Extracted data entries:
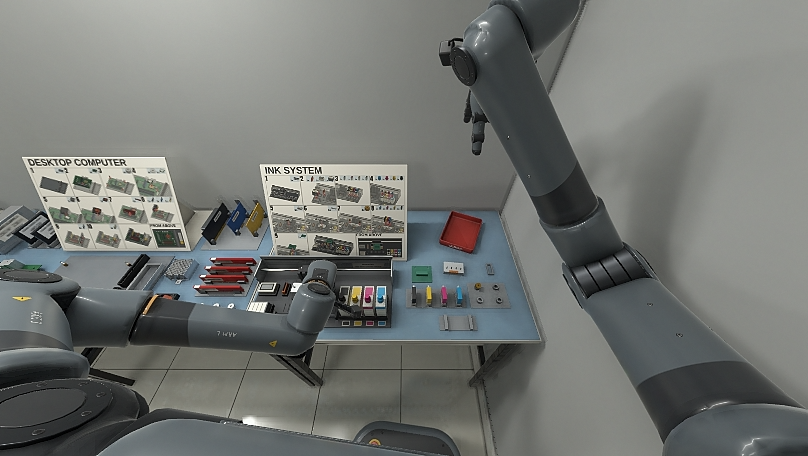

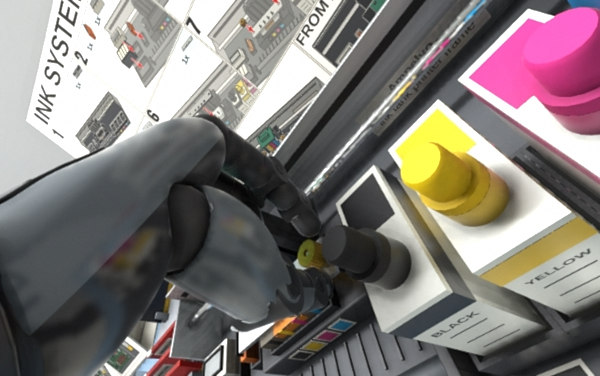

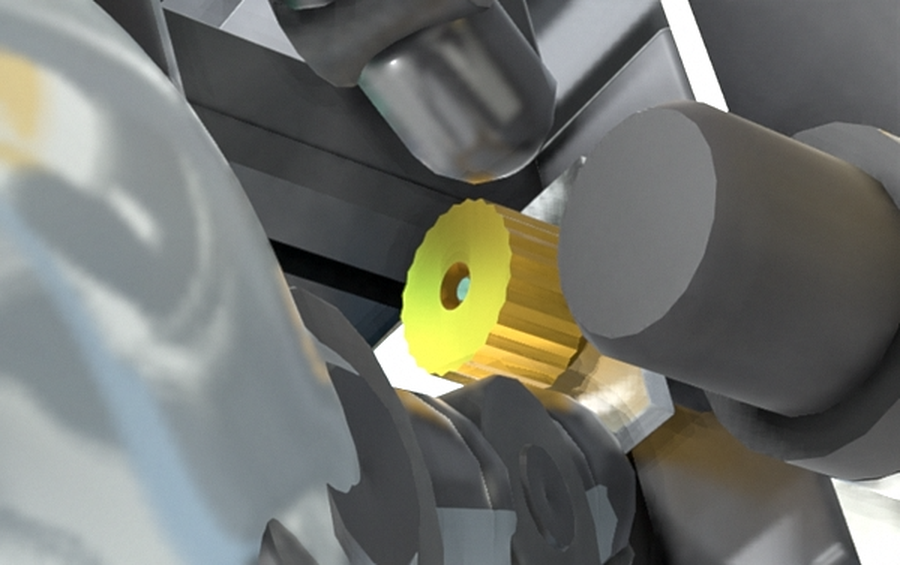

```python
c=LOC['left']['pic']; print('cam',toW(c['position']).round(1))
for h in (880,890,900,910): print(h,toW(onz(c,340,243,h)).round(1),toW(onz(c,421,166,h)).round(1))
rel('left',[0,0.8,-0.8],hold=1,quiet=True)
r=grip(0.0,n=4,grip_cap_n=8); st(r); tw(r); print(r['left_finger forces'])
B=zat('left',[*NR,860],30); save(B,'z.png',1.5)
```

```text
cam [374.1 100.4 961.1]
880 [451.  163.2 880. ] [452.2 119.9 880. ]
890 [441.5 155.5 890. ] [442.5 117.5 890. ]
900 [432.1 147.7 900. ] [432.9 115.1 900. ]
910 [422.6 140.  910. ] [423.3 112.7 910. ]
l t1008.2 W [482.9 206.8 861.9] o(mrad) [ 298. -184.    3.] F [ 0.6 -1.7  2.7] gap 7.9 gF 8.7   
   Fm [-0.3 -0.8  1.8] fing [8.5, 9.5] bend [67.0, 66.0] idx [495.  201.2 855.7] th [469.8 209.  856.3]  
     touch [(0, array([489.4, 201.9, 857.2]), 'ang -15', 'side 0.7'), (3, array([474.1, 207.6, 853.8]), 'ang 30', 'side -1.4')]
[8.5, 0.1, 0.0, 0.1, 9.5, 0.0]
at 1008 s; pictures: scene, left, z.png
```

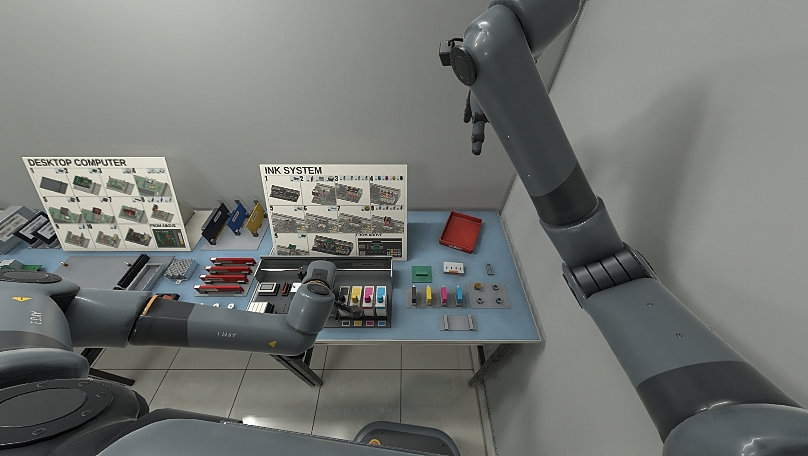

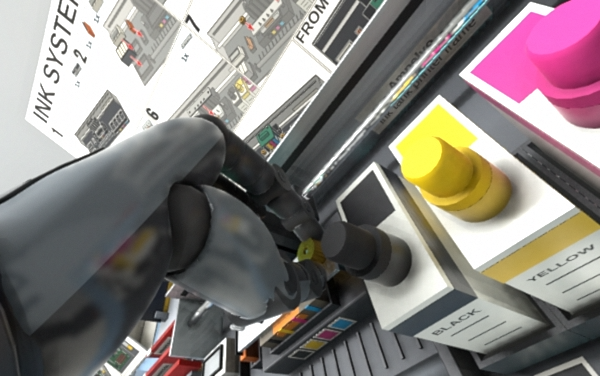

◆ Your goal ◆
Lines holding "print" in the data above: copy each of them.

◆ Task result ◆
c=LOC['left']['pic']; print('cam',toW(c['position']).round(1))
for h in (880,890,900,910): print(h,toW(onz(c,340,243,h)).round(1),toW(onz(c,421,166,h)).round(1))
r=grip(0.0,n=4,grip_cap_n=8); st(r); tw(r); print(r['left_finger forces'])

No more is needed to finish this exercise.